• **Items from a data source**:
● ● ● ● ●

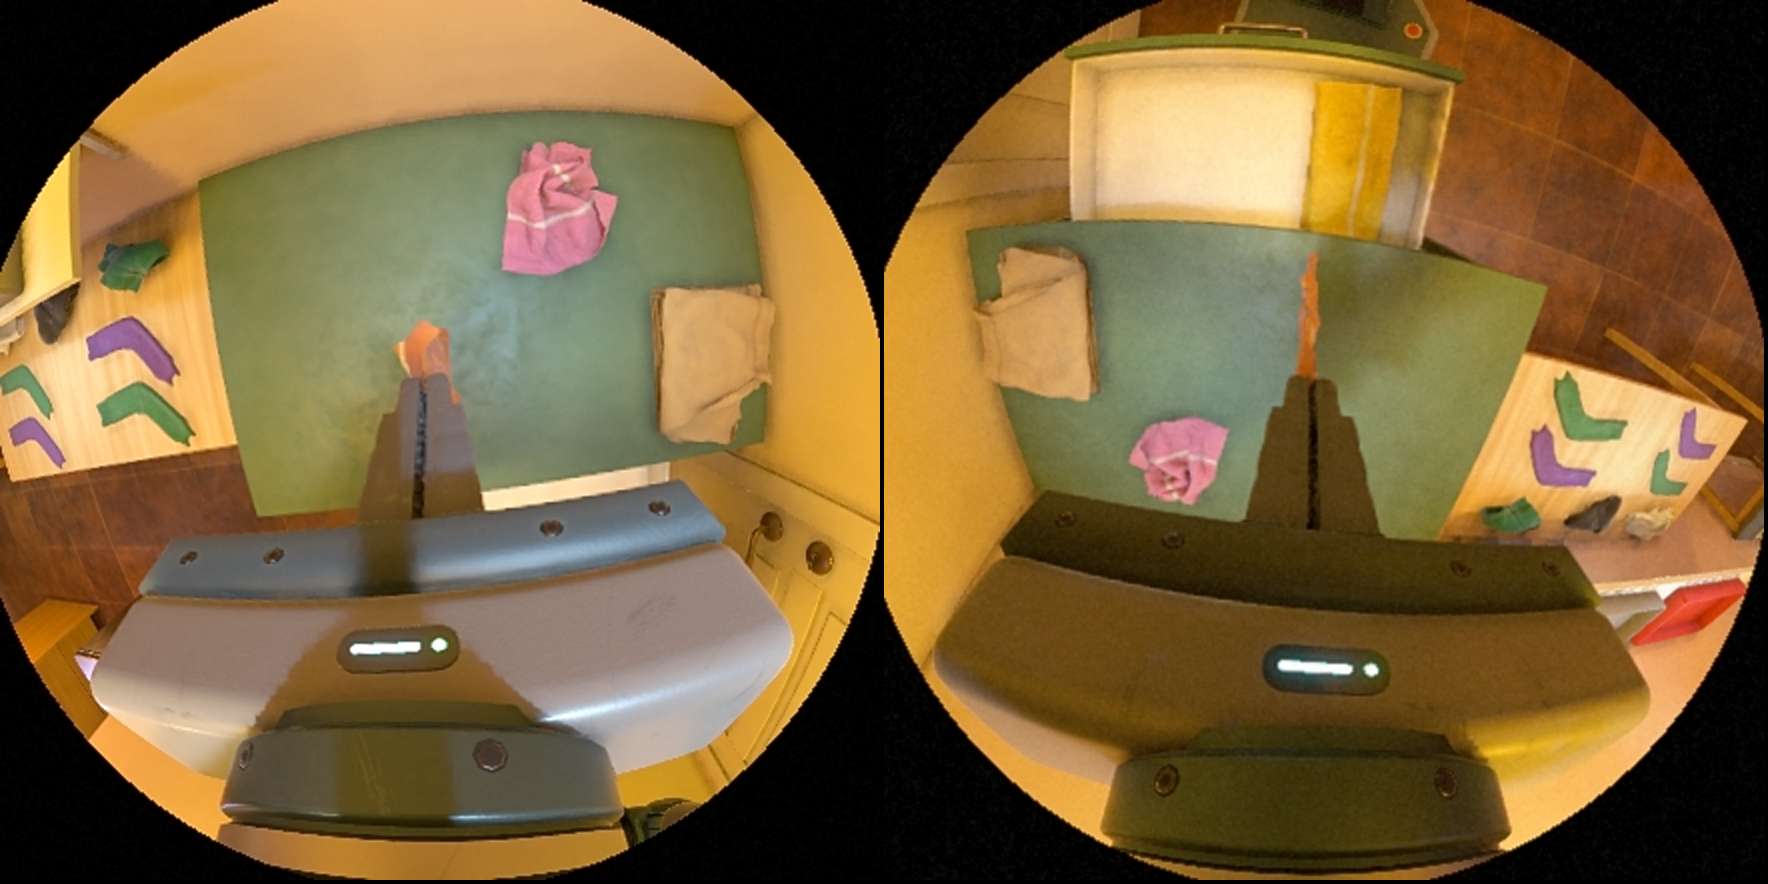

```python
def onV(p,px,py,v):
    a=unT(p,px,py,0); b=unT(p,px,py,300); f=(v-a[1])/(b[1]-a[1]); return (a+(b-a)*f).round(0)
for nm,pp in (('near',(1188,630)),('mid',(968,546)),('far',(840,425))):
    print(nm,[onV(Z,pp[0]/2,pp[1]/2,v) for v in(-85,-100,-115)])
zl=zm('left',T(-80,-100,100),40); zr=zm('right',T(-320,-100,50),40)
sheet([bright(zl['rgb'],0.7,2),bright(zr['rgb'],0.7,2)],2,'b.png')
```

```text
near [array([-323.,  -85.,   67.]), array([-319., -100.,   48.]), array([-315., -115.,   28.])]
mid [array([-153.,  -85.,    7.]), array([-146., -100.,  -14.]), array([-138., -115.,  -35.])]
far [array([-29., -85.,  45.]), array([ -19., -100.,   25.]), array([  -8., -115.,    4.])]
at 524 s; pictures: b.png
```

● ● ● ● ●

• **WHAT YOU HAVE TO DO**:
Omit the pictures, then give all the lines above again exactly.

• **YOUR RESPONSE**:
```python
def onV(p,px,py,v):
    a=unT(p,px,py,0); b=unT(p,px,py,300); f=(v-a[1])/(b[1]-a[1]); return (a+(b-a)*f).round(0)
for nm,pp in (('near',(1188,630)),('mid',(968,546)),('far',(840,425))):
    print(nm,[onV(Z,pp[0]/2,pp[1]/2,v) for v in(-85,-100,-115)])
zl=zm('left',T(-80,-100,100),40); zr=zm('right',T(-320,-100,50),40)
sheet([bright(zl['rgb'],0.7,2),bright(zr['rgb'],0.7,2)],2,'b.png')
```

```text
near [array([-323.,  -85.,   67.]), array([-319., -100.,   48.]), array([-315., -115.,   28.])]
mid [array([-153.,  -85.,    7.]), array([-146., -100.,  -14.]), array([-138., -115.,  -35.])]
far [array([-29., -85.,  45.]), array([ -19., -100.,   25.]), array([  -8., -115.,    4.])]
at 524 s; pictures: b.png
```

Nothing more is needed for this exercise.